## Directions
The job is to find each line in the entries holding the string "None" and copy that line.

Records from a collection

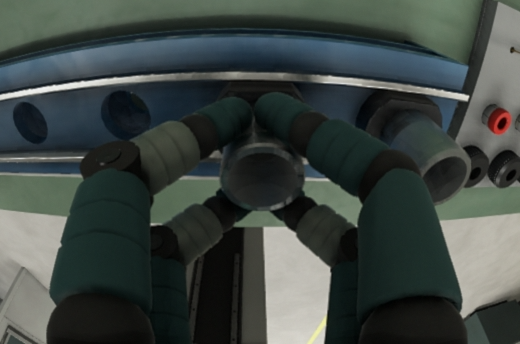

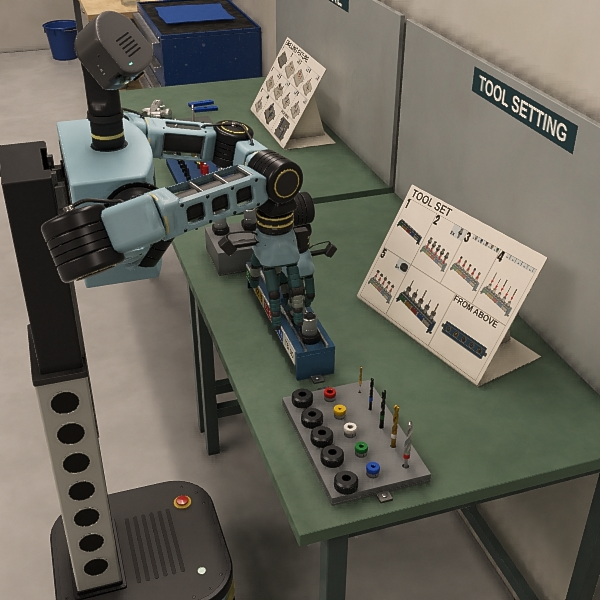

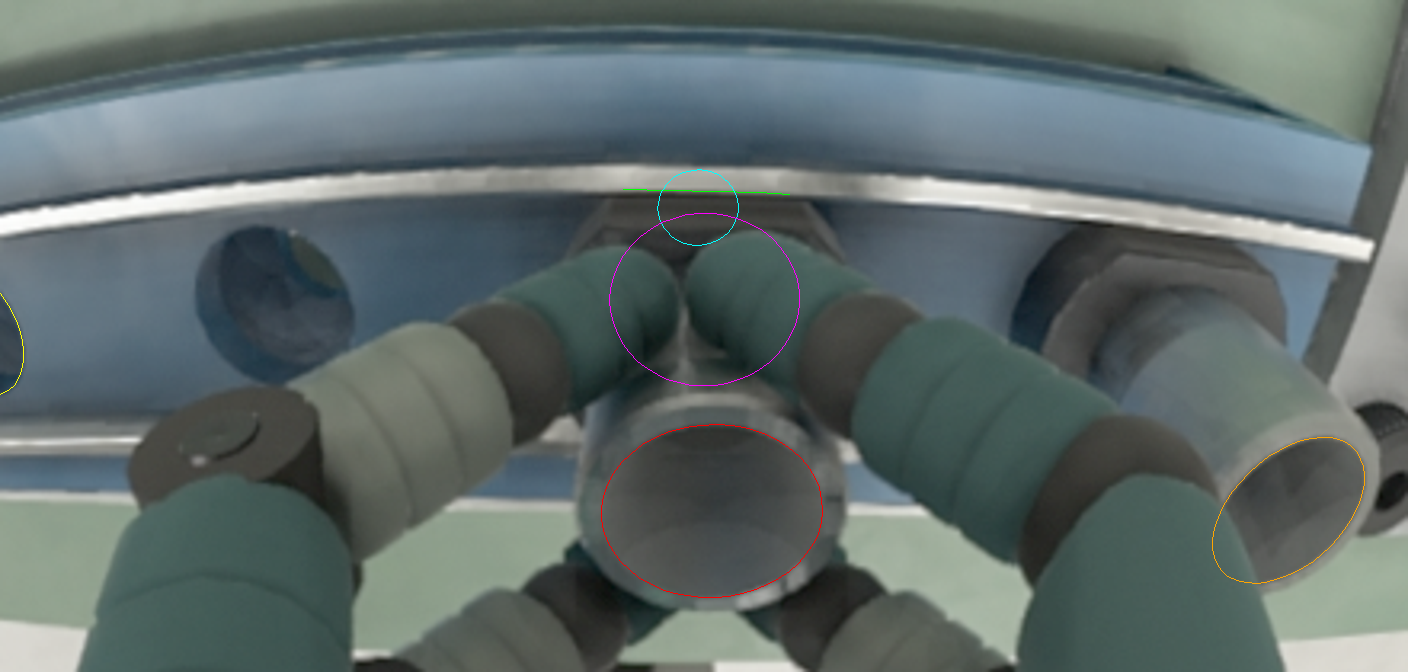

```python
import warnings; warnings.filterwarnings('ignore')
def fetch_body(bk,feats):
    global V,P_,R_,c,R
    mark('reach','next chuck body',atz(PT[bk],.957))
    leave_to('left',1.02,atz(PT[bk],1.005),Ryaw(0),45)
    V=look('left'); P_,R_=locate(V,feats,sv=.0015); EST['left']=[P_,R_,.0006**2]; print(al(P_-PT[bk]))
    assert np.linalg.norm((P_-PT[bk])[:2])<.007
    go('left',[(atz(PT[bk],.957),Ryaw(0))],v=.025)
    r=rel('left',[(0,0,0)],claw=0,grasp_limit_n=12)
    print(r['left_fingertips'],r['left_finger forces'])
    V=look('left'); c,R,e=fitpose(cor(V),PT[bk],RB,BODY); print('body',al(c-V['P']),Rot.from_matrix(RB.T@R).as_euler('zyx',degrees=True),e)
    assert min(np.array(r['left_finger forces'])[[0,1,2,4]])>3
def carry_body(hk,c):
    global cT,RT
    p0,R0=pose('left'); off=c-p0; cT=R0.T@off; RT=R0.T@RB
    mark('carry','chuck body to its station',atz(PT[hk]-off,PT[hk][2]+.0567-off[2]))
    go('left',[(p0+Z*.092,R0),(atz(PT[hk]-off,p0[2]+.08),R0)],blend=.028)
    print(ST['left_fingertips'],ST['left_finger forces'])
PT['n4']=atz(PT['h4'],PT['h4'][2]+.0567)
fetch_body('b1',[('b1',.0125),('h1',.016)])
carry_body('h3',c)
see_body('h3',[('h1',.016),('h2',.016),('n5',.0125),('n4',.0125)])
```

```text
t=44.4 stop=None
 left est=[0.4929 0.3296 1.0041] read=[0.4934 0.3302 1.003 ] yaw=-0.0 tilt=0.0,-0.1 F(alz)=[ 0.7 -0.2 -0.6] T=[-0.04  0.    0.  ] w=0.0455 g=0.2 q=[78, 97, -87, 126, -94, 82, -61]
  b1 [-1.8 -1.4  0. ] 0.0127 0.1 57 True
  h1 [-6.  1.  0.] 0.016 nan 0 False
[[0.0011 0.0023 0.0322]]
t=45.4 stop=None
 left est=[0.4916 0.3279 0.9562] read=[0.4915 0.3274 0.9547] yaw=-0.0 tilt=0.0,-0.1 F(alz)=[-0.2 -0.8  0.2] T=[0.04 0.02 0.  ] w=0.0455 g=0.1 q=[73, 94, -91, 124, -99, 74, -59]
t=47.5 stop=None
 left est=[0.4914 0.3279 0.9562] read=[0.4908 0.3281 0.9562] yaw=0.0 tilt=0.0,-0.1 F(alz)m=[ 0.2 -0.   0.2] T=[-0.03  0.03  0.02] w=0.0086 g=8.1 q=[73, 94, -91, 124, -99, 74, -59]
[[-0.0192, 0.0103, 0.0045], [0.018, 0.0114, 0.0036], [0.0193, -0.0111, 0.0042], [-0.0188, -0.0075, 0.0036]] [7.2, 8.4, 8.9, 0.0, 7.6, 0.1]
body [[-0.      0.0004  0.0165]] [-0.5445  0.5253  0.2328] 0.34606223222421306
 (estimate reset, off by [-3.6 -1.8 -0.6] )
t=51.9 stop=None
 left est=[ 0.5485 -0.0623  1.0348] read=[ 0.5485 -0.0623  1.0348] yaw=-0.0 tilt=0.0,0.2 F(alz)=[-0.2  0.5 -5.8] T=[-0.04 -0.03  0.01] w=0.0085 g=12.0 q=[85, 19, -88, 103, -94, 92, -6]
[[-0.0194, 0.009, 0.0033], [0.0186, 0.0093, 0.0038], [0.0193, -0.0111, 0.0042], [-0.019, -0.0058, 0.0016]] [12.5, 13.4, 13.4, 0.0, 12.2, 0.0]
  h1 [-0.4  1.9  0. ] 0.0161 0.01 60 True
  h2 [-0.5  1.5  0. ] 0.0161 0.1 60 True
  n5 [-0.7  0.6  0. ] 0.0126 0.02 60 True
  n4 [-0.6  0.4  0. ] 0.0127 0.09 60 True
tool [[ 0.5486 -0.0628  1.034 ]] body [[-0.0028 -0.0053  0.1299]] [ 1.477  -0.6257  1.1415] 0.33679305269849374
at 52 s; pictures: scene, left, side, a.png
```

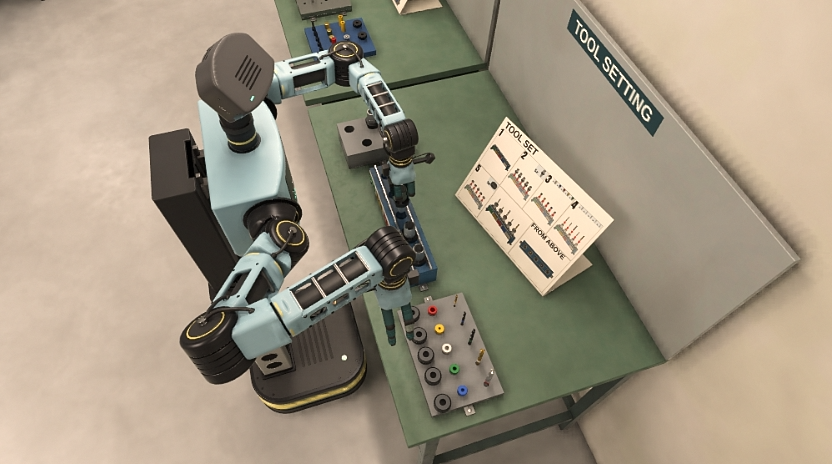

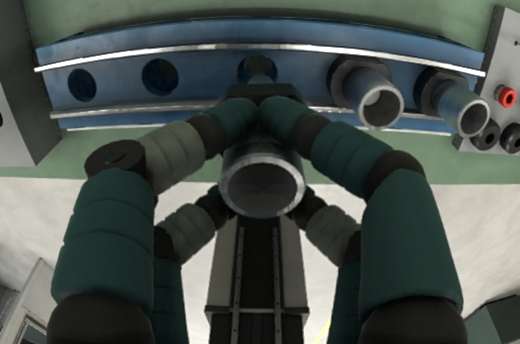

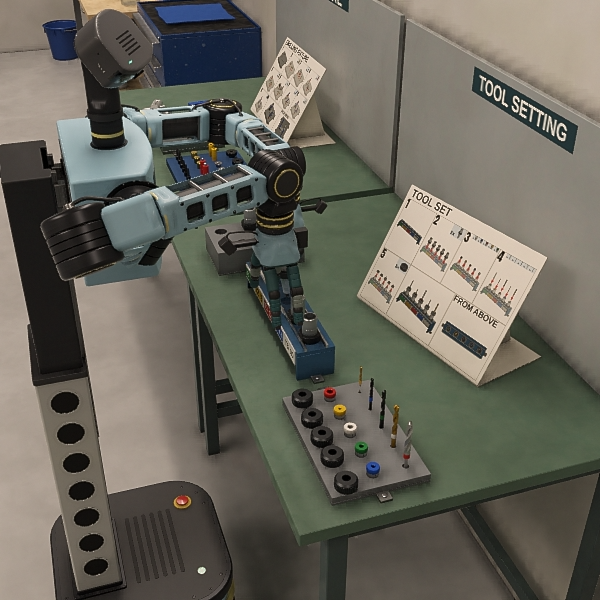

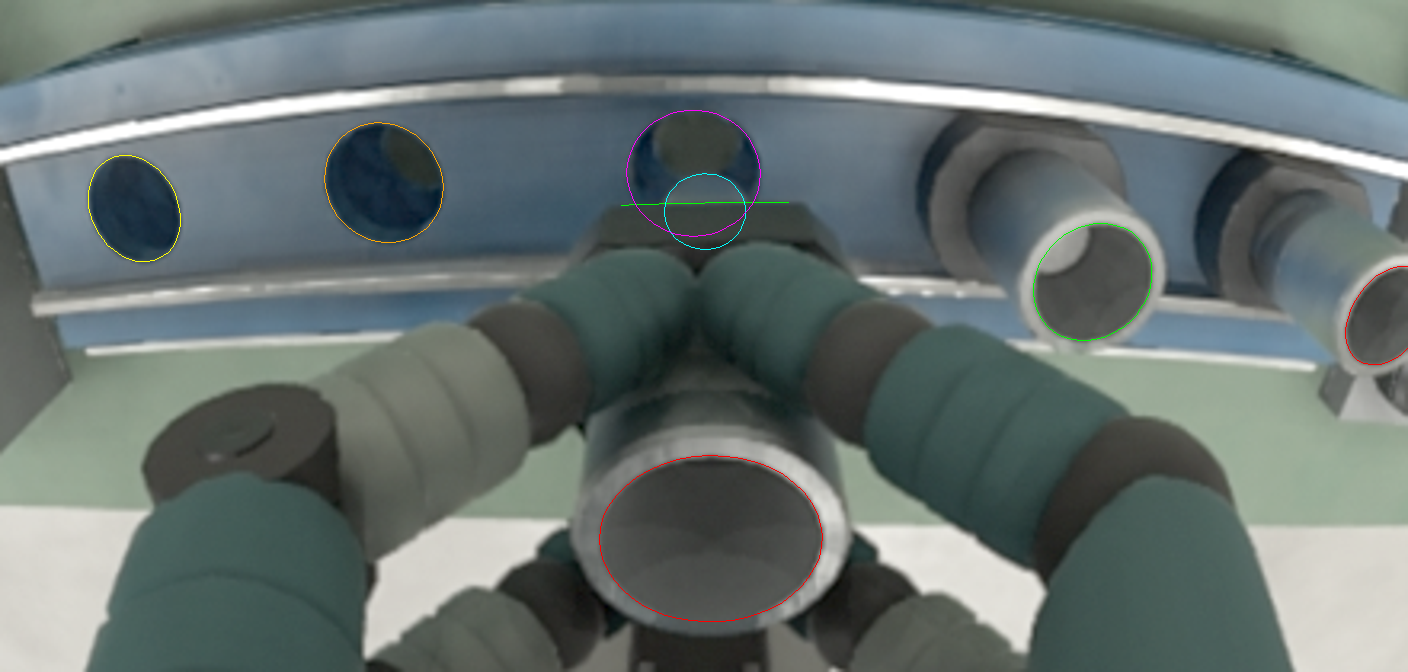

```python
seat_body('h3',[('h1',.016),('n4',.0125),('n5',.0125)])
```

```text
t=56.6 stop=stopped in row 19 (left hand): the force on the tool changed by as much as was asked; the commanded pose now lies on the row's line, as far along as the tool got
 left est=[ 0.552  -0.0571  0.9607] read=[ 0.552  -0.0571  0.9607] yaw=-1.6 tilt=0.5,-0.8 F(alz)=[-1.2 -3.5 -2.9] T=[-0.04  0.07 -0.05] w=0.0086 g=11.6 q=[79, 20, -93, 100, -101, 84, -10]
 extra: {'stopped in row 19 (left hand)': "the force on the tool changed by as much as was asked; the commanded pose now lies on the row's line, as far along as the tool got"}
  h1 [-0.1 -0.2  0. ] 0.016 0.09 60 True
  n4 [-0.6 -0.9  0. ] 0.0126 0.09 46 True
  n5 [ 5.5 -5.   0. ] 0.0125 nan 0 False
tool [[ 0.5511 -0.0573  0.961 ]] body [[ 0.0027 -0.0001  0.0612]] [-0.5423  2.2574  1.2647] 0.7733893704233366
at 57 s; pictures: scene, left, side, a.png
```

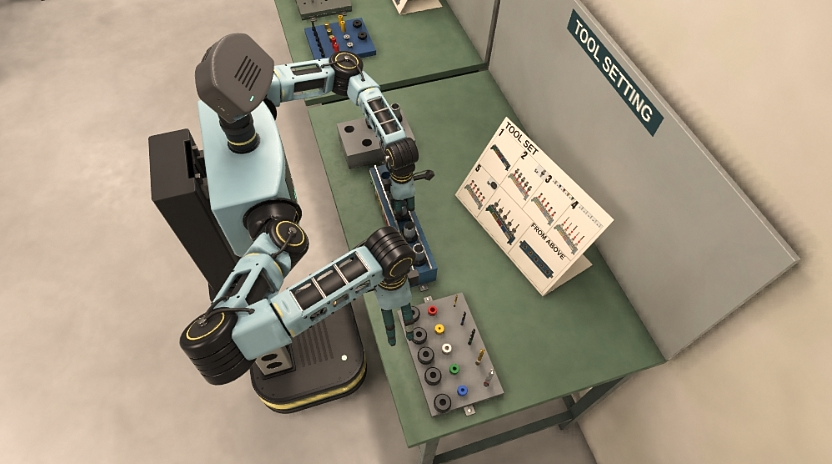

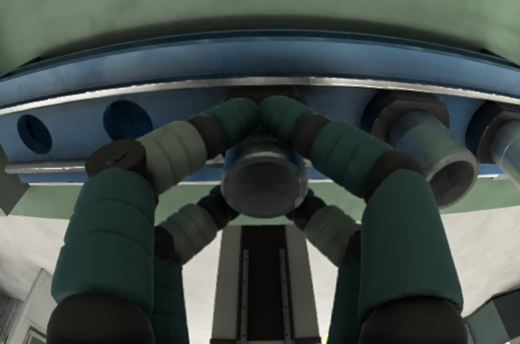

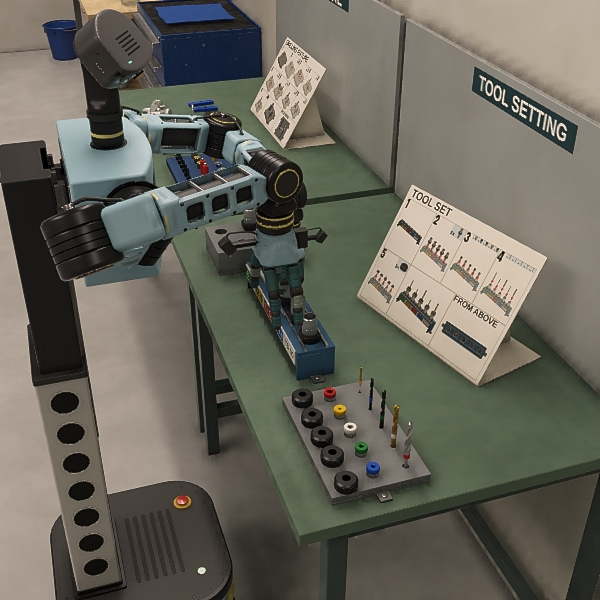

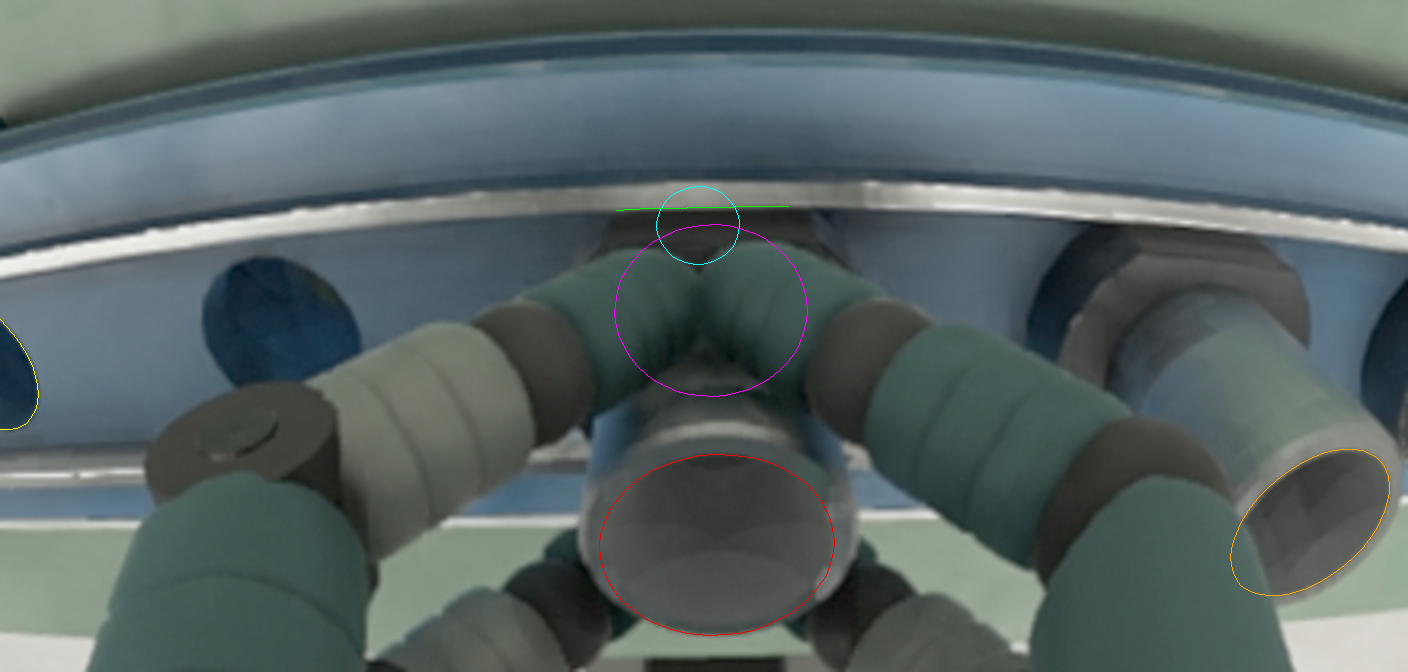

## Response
t=44.4 stop=None
t=45.4 stop=None
t=47.5 stop=None
t=51.9 stop=None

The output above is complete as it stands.